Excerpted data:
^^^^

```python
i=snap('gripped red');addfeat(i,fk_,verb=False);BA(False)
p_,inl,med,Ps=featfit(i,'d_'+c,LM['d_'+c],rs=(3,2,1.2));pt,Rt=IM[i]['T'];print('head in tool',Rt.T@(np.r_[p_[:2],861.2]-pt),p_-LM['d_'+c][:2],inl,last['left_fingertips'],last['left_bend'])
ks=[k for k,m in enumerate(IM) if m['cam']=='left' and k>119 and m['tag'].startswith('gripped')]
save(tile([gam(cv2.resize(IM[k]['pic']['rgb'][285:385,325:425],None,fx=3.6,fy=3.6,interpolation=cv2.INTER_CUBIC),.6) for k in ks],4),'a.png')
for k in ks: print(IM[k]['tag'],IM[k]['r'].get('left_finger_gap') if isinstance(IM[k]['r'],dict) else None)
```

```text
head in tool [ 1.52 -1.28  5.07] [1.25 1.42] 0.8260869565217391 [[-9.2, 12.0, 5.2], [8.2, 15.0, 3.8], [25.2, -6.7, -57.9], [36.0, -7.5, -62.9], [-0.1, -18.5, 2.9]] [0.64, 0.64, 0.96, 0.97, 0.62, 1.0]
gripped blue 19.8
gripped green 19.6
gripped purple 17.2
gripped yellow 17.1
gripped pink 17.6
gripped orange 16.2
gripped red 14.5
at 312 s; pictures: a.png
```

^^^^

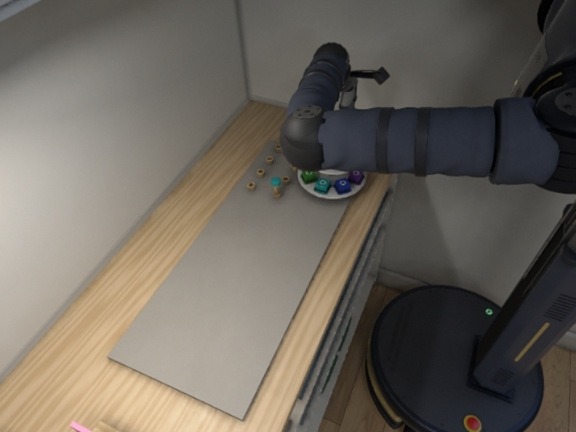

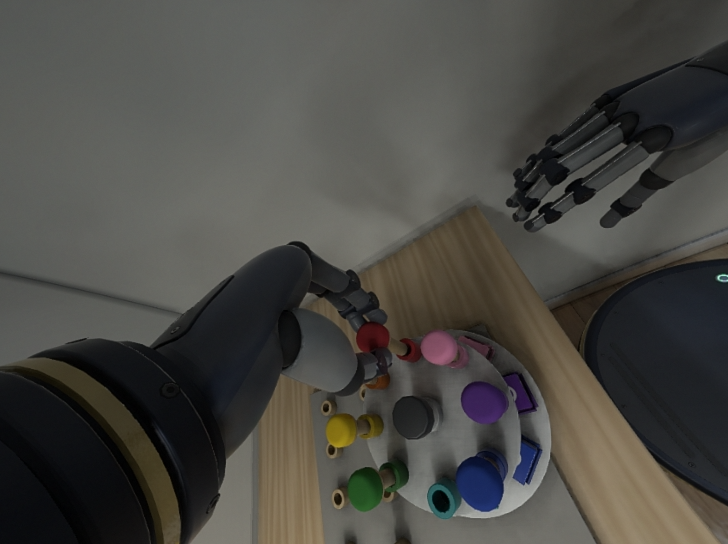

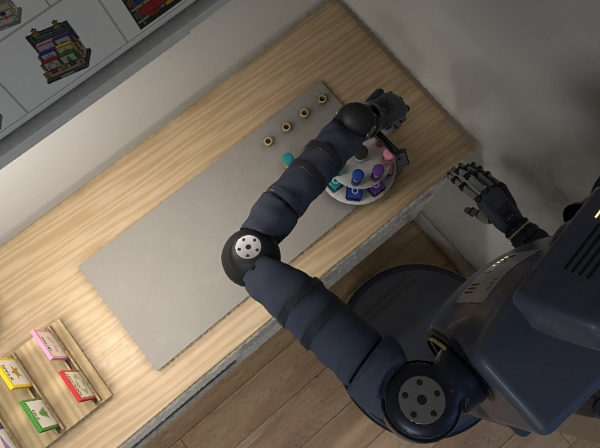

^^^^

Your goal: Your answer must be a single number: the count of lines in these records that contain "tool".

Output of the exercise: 2